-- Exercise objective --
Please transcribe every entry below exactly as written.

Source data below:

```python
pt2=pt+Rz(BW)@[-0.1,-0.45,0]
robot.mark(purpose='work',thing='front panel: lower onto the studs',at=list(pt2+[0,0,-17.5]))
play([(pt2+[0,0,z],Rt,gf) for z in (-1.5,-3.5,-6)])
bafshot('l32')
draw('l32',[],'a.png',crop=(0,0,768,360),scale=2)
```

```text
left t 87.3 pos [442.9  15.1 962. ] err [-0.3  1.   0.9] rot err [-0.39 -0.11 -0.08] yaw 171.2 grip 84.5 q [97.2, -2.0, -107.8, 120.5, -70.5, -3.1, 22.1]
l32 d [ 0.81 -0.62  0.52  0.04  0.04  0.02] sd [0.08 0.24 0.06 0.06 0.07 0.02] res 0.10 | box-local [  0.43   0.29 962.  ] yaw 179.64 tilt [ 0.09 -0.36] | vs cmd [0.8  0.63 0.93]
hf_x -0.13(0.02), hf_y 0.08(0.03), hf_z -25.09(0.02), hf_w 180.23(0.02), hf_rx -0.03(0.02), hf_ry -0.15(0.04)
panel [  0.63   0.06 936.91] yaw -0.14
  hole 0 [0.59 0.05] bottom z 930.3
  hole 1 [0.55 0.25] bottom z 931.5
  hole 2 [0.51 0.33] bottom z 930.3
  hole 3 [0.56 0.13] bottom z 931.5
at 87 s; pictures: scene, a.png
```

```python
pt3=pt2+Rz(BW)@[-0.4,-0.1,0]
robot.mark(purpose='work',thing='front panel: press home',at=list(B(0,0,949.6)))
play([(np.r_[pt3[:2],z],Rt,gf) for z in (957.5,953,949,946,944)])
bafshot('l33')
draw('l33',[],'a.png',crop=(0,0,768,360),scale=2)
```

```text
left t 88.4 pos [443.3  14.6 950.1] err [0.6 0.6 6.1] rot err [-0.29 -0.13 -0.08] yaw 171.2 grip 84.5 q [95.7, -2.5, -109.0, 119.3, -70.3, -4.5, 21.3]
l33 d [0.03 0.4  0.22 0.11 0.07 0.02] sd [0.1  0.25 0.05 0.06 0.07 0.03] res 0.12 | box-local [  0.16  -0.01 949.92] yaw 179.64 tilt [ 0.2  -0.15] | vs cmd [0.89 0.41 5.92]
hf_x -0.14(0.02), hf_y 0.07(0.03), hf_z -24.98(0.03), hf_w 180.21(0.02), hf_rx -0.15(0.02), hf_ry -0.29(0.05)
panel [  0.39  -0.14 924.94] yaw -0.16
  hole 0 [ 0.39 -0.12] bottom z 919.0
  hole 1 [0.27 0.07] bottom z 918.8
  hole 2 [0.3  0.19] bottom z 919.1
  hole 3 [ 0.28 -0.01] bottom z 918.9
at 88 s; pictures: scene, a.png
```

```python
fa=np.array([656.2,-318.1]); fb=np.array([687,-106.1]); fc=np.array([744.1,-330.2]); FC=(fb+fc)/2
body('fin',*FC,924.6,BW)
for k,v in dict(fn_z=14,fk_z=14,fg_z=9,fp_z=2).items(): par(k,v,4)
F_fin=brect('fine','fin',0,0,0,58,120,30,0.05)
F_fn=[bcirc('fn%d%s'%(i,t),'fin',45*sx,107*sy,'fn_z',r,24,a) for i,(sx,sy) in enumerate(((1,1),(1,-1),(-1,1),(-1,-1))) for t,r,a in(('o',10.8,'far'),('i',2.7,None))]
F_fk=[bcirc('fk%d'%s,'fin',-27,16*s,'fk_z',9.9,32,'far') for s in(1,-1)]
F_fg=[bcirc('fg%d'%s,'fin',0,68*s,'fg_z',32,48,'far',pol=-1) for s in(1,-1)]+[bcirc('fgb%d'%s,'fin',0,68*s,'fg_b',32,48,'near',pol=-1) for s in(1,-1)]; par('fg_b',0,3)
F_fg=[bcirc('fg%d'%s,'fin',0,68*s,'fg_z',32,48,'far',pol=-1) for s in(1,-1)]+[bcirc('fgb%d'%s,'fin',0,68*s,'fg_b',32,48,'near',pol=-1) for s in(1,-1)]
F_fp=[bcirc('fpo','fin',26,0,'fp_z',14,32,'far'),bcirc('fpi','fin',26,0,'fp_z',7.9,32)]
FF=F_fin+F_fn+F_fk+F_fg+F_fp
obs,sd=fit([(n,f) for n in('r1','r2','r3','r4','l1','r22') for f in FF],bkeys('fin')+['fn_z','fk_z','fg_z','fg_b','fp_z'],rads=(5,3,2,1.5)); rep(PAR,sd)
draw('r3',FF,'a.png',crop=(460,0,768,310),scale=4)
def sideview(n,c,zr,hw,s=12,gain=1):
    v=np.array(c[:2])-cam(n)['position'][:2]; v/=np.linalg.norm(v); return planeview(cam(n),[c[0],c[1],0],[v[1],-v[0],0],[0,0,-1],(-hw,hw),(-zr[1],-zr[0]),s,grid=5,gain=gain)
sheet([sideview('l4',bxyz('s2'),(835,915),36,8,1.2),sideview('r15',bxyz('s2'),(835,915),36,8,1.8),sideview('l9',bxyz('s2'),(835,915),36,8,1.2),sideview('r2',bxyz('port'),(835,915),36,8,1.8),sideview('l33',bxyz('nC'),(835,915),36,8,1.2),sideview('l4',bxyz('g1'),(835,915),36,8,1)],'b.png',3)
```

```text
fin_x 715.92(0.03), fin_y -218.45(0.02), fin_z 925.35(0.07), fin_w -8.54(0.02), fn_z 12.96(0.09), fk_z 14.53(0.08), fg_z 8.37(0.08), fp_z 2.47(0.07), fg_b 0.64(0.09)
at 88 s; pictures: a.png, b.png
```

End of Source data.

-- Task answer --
```python
pt2=pt+Rz(BW)@[-0.1,-0.45,0]
robot.mark(purpose='work',thing='front panel: lower onto the studs',at=list(pt2+[0,0,-17.5]))
play([(pt2+[0,0,z],Rt,gf) for z in (-1.5,-3.5,-6)])
bafshot('l32')
draw('l32',[],'a.png',crop=(0,0,768,360),scale=2)
```

```text
left t 87.3 pos [442.9  15.1 962. ] err [-0.3  1.   0.9] rot err [-0.39 -0.11 -0.08] yaw 171.2 grip 84.5 q [97.2, -2.0, -107.8, 120.5, -70.5, -3.1, 22.1]
l32 d [ 0.81 -0.62  0.52  0.04  0.04  0.02] sd [0.08 0.24 0.06 0.06 0.07 0.02] res 0.10 | box-local [  0.43   0.29 962.  ] yaw 179.64 tilt [ 0.09 -0.36] | vs cmd [0.8  0.63 0.93]
hf_x -0.13(0.02), hf_y 0.08(0.03), hf_z -25.09(0.02), hf_w 180.23(0.02), hf_rx -0.03(0.02), hf_ry -0.15(0.04)
panel [  0.63   0.06 936.91] yaw -0.14
  hole 0 [0.59 0.05] bottom z 930.3
  hole 1 [0.55 0.25] bottom z 931.5
  hole 2 [0.51 0.33] bottom z 930.3
  hole 3 [0.56 0.13] bottom z 931.5
at 87 s; pictures: scene, a.png
```

```python
pt3=pt2+Rz(BW)@[-0.4,-0.1,0]
robot.mark(purpose='work',thing='front panel: press home',at=list(B(0,0,949.6)))
play([(np.r_[pt3[:2],z],Rt,gf) for z in (957.5,953,949,946,944)])
bafshot('l33')
draw('l33',[],'a.png',crop=(0,0,768,360),scale=2)
```

```text
left t 88.4 pos [443.3  14.6 950.1] err [0.6 0.6 6.1] rot err [-0.29 -0.13 -0.08] yaw 171.2 grip 84.5 q [95.7, -2.5, -109.0, 119.3, -70.3, -4.5, 21.3]
l33 d [0.03 0.4  0.22 0.11 0.07 0.02] sd [0.1  0.25 0.05 0.06 0.07 0.03] res 0.12 | box-local [  0.16  -0.01 949.92] yaw 179.64 tilt [ 0.2  -0.15] | vs cmd [0.89 0.41 5.92]
hf_x -0.14(0.02), hf_y 0.07(0.03), hf_z -24.98(0.03), hf_w 180.21(0.02), hf_rx -0.15(0.02), hf_ry -0.29(0.05)
panel [  0.39  -0.14 924.94] yaw -0.16
  hole 0 [ 0.39 -0.12] bottom z 919.0
  hole 1 [0.27 0.07] bottom z 918.8
  hole 2 [0.3  0.19] bottom z 919.1
  hole 3 [ 0.28 -0.01] bottom z 918.9
at 88 s; pictures: scene, a.png
```

```python
fa=np.array([656.2,-318.1]); fb=np.array([687,-106.1]); fc=np.array([744.1,-330.2]); FC=(fb+fc)/2
body('fin',*FC,924.6,BW)
for k,v in dict(fn_z=14,fk_z=14,fg_z=9,fp_z=2).items(): par(k,v,4)
F_fin=brect('fine','fin',0,0,0,58,120,30,0.05)
F_fn=[bcirc('fn%d%s'%(i,t),'fin',45*sx,107*sy,'fn_z',r,24,a) for i,(sx,sy) in enumerate(((1,1),(1,-1),(-1,1),(-1,-1))) for t,r,a in(('o',10.8,'far'),('i',2.7,None))]
F_fk=[bcirc('fk%d'%s,'fin',-27,16*s,'fk_z',9.9,32,'far') for s in(1,-1)]
F_fg=[bcirc('fg%d'%s,'fin',0,68*s,'fg_z',32,48,'far',pol=-1) for s in(1,-1)]+[bcirc('fgb%d'%s,'fin',0,68*s,'fg_b',32,48,'near',pol=-1) for s in(1,-1)]; par('fg_b',0,3)
F_fg=[bcirc('fg%d'%s,'fin',0,68*s,'fg_z',32,48,'far',pol=-1) for s in(1,-1)]+[bcirc('fgb%d'%s,'fin',0,68*s,'fg_b',32,48,'near',pol=-1) for s in(1,-1)]
F_fp=[bcirc('fpo','fin',26,0,'fp_z',14,32,'far'),bcirc('fpi','fin',26,0,'fp_z',7.9,32)]
FF=F_fin+F_fn+F_fk+F_fg+F_fp
obs,sd=fit([(n,f) for n in('r1','r2','r3','r4','l1','r22') for f in FF],bkeys('fin')+['fn_z','fk_z','fg_z','fg_b','fp_z'],rads=(5,3,2,1.5)); rep(PAR,sd)
draw('r3',FF,'a.png',crop=(460,0,768,310),scale=4)
def sideview(n,c,zr,hw,s=12,gain=1):
    v=np.array(c[:2])-cam(n)['position'][:2]; v/=np.linalg.norm(v); return planeview(cam(n),[c[0],c[1],0],[v[1],-v[0],0],[0,0,-1],(-hw,hw),(-zr[1],-zr[0]),s,grid=5,gain=gain)
sheet([sideview('l4',bxyz('s2'),(835,915),36,8,1.2),sideview('r15',bxyz('s2'),(835,915),36,8,1.8),sideview('l9',bxyz('s2'),(835,915),36,8,1.2),sideview('r2',bxyz('port'),(835,915),36,8,1.8),sideview('l33',bxyz('nC'),(835,915),36,8,1.2),sideview('l4',bxyz('g1'),(835,915),36,8,1)],'b.png',3)
```

```text
fin_x 715.92(0.03), fin_y -218.45(0.02), fin_z 925.35(0.07), fin_w -8.54(0.02), fn_z 12.96(0.09), fk_z 14.53(0.08), fg_z 8.37(0.08), fp_z 2.47(0.07), fg_b 0.64(0.09)
at 88 s; pictures: a.png, b.png
```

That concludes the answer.